As they grow older Nathan and Nestor's once close relationship deteriorates due in part because of their affection for Misha. While they are fighting over the Szgany girl, their unprepared village is attacked by the Wamphyri led by Wratha. After the attack Nathan journeys away from Settlement, believing his mother, brother, and Misha have been taken by the Wamphyri. He ends up alone, weary and destitute, and ready to die in the desert. His dead speak thoughts are answered by a dead elder of the underground desert dwellers, the telepathic Thyre. Wanting to help Nathan, the dead Thyre Rogei guides him to a resting place of their ancients, where he is found by the guards there.

Nestor, also injured in the attack on the village, ends up in the hills, his memory damaged due to a head injury and believing he is a Wampnyri Lord. Nestor witnesses a duel between two rival Wamphyri Lords, Vasagi the Suck and Wran Killglance, who are part of Wrathas group out of Turgosheim. His intervention in the form of a crossbow bolt fired into Vasagi allows the Killglance Brother to win. He is then "rewarded" by Wran for his help with Vasagi's egg and he becomes Wamphyri.

Nathan, previously shunned by the dead of the Szgany, is immediately taken in by the Thyre. He becomes famous among them and communicates with their dead and makes many friends. Nathan becomes a conduit for the dead Thyre to talk to and teach the living Thyre. He helps reunite lost loved ones and tells them of new contraptions and inventions they have designed while dead. Learning to use his telepathy while traveling east with the Thyre across their many towns and underground outposts, Nathan eventually ends up in Turgosheim.

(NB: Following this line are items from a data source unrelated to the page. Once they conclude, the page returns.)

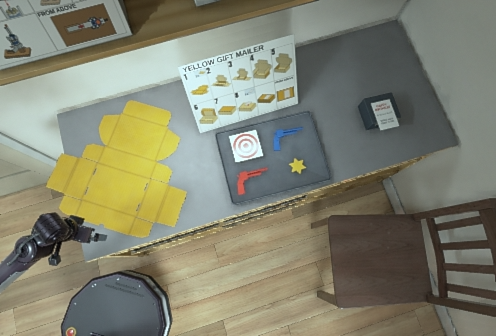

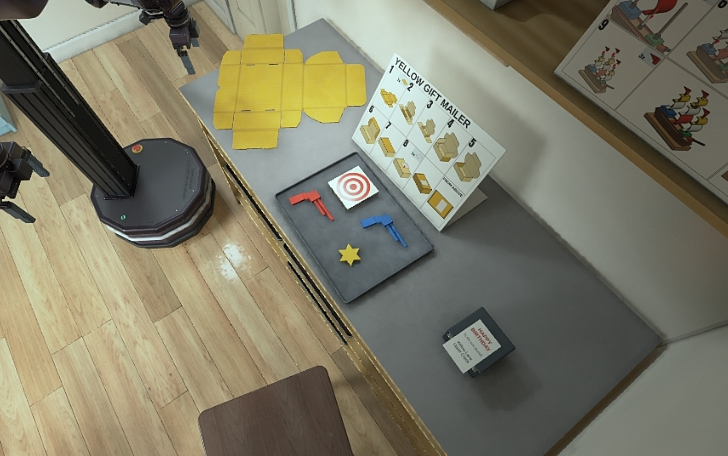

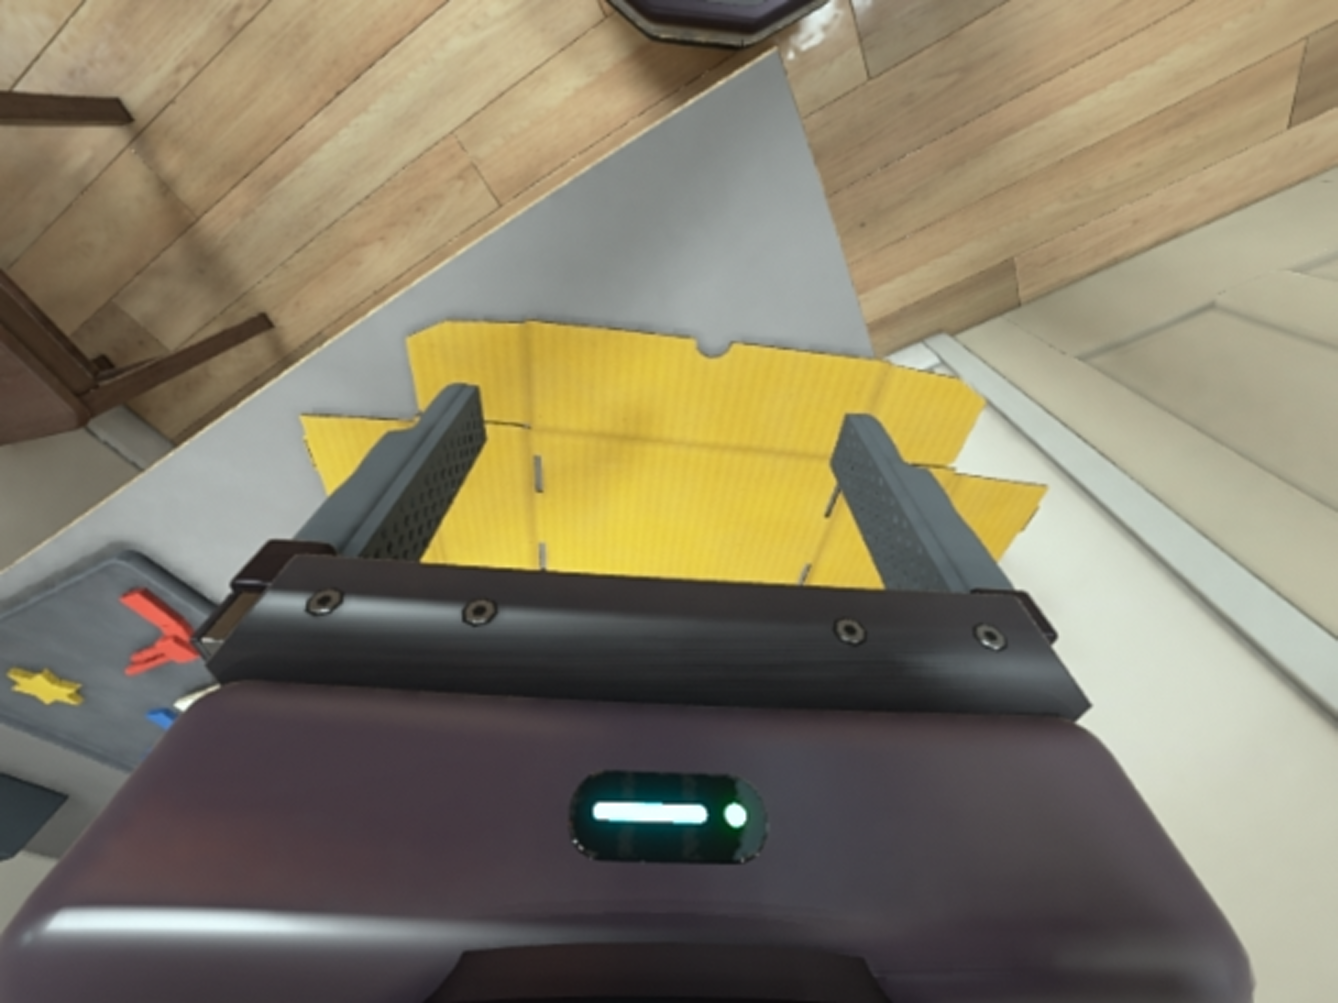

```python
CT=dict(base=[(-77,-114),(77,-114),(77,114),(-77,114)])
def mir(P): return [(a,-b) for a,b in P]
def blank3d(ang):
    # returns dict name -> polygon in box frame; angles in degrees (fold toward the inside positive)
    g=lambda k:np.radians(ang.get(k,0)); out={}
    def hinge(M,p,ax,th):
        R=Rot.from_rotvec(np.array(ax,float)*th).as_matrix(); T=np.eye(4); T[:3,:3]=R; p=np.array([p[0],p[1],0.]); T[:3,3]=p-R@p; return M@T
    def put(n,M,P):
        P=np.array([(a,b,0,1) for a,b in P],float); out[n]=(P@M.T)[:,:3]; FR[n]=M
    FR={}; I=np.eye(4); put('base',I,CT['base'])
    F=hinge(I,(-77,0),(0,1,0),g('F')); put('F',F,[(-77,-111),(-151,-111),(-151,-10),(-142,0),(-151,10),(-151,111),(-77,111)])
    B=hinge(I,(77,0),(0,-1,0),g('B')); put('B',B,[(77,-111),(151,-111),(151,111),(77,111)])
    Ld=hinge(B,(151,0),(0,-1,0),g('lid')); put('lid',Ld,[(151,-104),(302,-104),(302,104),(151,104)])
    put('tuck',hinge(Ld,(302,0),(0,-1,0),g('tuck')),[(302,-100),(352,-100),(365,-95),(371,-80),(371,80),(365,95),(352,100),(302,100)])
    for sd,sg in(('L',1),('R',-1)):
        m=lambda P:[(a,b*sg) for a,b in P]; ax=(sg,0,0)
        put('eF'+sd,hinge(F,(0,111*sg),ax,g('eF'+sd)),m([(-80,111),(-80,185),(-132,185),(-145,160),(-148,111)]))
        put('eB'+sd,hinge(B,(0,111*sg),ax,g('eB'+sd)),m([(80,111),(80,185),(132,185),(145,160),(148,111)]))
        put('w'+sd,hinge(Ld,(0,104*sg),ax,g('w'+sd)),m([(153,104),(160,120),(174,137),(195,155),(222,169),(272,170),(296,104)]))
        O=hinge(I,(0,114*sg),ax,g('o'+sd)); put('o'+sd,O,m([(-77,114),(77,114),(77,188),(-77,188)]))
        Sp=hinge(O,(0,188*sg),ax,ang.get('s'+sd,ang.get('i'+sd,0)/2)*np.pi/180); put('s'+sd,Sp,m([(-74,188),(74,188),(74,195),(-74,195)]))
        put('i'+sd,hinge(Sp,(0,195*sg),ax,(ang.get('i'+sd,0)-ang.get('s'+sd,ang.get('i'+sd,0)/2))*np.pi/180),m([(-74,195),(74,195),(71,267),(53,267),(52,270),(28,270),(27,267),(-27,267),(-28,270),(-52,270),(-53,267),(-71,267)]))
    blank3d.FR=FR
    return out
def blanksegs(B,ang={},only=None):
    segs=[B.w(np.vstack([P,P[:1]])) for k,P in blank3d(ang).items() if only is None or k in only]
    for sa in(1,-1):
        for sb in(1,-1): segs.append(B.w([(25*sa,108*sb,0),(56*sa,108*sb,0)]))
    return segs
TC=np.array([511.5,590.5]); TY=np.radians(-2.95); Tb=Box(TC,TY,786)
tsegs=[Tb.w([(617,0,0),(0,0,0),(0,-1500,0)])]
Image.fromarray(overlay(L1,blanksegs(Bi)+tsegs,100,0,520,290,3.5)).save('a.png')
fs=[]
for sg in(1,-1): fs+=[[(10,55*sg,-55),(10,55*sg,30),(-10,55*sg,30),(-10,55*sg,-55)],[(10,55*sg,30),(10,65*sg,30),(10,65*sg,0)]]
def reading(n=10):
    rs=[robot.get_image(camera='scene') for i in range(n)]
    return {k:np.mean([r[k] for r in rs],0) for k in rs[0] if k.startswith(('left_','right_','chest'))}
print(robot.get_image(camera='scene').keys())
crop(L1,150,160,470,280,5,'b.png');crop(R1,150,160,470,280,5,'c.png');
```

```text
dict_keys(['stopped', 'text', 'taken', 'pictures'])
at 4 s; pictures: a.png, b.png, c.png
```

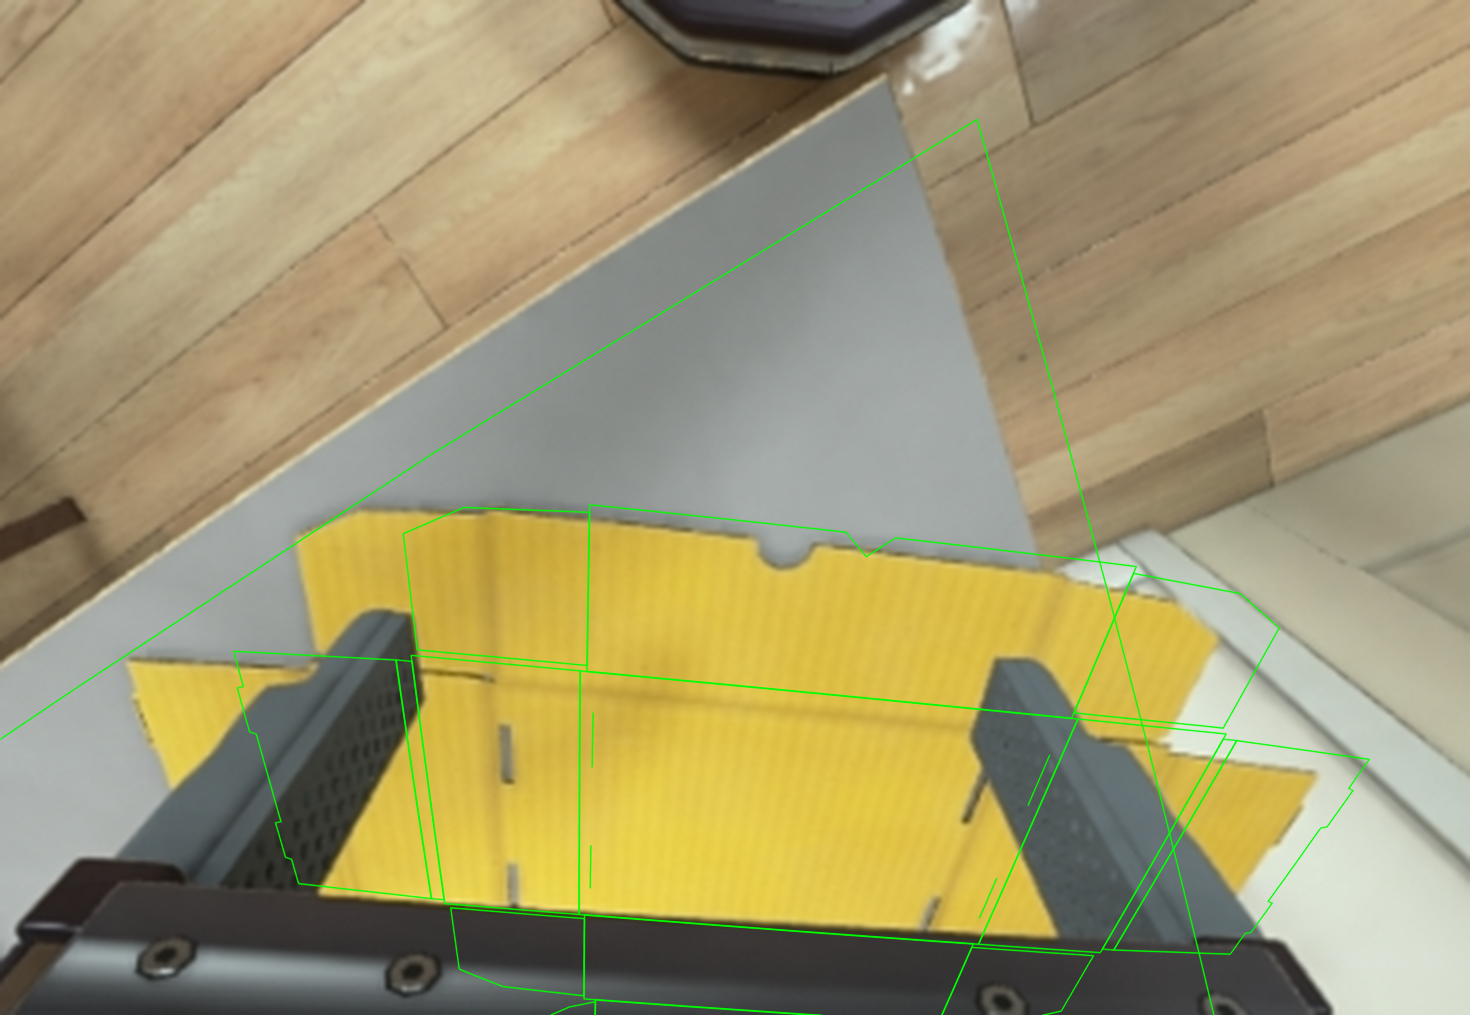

In Turgosheim Nathan finds a supplicant Szgany tribe and is put into the tithe, where he is taken to the manse of the Wampnyri Lord Maglore The Mage. Intrigued by Nathan's intelligence, colours and demeanour, Maglore does not vampirise him, instead choosing to keep him around as a companion or "pet". Nathan spends many months in Maglore's manse learning about Turgosheim and he also meets another untouched human, the Szgany girl Orlea. All the time keeping his powers and mentalism hidden from the Wamphyri, Lord Nathan eventually 'escapes' on a flyer and goes back to western sunside and the Szgany Lidesci, where he is reunited with his mother and marries Misha.

Upon Nathan's return, Nestor senses him and is enraged to find him back. Believing in his broken mind that Nathan is an "old enemy," Nestor attacks Nathan and Misha along with his lieutenant Zahar. Injured in the brisk skirmish, Nestor's flyer crashes near a leper colony, but not before Nathan is thrown through the Perchorsk gate by Zahar on Nestors orders.